Sovereign adoption. When US states draft Bitcoin reserve bills and countries explore "Bitbonds", we are no longer discussing diversification, but witnessing a new chapter in monetary sovereignty.
Regulation is not an obstacle, but a moat for early movers. The EU’s MiCA, Singapore’s Payment Services Act, and the SEC’s approval of tokenized money market funds (MMFs) all show that digital assets can be incorporated into the existing regulatory framework. Institutions that invest in custody, compliance, and licensing today will take the lead as global regulatory systems converge. BlackRock’s SEC-approved BUIDL fund is a clear example: a compliant tokenized money market fund launched within the existing regulatory framework.

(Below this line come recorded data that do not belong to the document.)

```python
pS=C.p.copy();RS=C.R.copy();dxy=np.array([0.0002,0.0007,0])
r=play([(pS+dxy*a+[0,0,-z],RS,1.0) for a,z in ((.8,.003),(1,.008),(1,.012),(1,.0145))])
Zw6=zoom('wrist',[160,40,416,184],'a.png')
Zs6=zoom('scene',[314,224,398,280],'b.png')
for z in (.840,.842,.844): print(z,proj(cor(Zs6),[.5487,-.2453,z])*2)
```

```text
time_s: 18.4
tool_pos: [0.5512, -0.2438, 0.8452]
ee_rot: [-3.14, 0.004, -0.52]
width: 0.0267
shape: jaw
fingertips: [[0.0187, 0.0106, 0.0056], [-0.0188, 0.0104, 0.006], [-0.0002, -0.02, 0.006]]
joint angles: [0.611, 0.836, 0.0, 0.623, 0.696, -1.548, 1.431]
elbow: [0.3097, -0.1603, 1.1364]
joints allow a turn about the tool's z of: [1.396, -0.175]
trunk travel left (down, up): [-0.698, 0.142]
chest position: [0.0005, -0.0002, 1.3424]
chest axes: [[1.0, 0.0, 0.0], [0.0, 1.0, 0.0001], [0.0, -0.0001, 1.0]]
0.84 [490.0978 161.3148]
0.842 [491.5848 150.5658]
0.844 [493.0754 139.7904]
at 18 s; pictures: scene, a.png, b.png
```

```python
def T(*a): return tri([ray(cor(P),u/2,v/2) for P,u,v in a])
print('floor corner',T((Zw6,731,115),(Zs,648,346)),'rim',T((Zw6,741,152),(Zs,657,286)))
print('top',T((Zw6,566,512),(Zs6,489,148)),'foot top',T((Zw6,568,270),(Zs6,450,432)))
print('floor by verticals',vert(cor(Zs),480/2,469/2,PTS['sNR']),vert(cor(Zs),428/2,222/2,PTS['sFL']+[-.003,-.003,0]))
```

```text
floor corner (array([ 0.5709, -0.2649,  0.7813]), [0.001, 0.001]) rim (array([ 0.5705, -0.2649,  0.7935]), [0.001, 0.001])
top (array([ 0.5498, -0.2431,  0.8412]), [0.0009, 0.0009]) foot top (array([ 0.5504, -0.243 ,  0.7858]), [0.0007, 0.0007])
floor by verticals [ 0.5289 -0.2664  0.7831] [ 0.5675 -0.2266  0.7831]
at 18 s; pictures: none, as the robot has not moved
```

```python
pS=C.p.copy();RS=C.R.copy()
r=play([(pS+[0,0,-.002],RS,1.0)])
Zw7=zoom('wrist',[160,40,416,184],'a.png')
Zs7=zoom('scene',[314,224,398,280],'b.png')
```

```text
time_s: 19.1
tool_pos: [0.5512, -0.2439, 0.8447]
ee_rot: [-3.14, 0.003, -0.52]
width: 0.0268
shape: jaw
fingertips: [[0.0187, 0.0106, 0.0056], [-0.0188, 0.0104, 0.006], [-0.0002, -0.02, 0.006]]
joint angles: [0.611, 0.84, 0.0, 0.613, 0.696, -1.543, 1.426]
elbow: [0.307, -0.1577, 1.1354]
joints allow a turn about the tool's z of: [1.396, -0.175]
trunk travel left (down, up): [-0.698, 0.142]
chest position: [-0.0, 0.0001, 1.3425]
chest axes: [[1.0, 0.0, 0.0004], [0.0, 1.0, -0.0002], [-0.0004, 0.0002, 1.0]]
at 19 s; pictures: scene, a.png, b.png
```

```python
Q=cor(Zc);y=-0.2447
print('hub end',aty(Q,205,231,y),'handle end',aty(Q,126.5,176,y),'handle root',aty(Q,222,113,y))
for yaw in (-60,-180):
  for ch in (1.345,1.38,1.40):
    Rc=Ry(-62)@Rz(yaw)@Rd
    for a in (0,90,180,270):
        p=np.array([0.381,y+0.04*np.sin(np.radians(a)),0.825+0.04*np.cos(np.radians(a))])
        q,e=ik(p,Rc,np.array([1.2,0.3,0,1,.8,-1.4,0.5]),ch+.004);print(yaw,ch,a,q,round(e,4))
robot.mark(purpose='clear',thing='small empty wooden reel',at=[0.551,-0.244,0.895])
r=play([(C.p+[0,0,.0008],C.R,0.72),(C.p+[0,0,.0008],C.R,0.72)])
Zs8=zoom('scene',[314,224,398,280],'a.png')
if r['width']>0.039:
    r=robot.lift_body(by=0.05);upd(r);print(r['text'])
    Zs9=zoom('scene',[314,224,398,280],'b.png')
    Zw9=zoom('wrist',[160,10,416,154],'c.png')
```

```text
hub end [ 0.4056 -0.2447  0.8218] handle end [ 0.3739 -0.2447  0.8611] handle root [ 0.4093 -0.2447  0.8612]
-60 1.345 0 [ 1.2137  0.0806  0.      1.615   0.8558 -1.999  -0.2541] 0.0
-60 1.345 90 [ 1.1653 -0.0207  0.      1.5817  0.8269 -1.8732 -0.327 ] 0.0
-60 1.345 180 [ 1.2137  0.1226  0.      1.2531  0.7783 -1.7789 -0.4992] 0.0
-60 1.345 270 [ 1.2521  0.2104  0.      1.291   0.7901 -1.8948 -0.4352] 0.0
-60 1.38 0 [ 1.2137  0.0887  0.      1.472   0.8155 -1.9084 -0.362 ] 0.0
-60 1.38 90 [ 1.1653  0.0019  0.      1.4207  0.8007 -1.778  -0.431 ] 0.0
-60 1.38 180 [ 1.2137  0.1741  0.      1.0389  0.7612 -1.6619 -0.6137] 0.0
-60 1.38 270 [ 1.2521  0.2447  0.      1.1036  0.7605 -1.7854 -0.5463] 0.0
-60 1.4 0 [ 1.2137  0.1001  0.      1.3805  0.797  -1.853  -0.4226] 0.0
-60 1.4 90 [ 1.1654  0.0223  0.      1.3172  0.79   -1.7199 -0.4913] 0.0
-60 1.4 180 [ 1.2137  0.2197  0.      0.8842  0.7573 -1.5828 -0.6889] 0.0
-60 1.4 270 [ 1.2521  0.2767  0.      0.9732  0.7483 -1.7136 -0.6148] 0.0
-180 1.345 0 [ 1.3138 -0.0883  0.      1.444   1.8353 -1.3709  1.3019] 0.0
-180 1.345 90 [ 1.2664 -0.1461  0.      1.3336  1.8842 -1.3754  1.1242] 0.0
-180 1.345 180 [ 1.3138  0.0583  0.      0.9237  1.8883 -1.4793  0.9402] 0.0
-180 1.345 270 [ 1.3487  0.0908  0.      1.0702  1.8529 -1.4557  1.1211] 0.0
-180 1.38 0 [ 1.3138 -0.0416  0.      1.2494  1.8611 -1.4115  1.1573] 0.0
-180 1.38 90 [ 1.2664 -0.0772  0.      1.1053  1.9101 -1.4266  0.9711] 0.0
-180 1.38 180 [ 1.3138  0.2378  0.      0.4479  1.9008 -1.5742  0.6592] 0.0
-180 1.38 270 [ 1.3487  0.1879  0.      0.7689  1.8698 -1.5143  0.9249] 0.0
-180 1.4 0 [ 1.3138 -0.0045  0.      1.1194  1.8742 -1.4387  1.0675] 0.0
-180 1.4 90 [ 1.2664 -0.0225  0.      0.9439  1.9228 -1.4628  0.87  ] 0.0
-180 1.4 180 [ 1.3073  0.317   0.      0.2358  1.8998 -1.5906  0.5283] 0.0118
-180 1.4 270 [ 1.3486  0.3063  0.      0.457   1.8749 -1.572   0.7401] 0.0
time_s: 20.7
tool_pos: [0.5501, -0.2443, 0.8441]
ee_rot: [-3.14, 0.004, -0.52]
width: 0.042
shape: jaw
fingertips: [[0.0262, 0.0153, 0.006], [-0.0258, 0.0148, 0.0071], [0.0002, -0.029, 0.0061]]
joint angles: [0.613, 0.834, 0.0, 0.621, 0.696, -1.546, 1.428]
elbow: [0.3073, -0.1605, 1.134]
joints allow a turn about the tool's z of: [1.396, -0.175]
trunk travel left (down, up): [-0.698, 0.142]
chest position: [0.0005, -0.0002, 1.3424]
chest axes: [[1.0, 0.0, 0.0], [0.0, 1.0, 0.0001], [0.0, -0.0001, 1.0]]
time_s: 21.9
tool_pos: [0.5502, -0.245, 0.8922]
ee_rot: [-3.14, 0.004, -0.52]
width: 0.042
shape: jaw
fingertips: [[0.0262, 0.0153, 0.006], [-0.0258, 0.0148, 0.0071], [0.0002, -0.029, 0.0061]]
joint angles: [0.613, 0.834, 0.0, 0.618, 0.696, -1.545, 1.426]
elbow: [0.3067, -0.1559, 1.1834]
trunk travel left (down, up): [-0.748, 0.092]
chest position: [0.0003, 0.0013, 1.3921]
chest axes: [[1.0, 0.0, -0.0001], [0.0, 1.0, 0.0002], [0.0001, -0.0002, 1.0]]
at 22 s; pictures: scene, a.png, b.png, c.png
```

Macro instability, currency debasement, rising interest rates, and fragmented payment infrastructure are accelerating the financialization of Bitcoin. Family offices that started with small directional allocations are now borrowing against Bitcoin; companies are issuing convertible bonds; and asset managers are launching structured strategies that combine yield with programmable exposure. The "digital gold" theory has matured into a broader capital strategy.
Challenges remain. Bitcoin still faces high market and liquidity risks, especially during periods of stress; the regulatory environment and the technical maturity of DeFi platforms continue to evolve. However, viewing Bitcoin as infrastructure rather than a pure asset can position investors in a system where appreciating collateral brings advantages that traditional assets cannot match.
Bitcoin remains volatile and not without risk, but with proper controls, it is transforming from a speculative asset to programmable infrastructure, a tool for yield generation, collateral management, and macro hedging.
The next wave of financial innovation will not only leverage Bitcoin, but will be built on top of it. Just as the Eurodollar revolutionized global liquidity in the 1960s, Bitcoin-denominated balance sheet strategies may create a similar impact in the 2030s.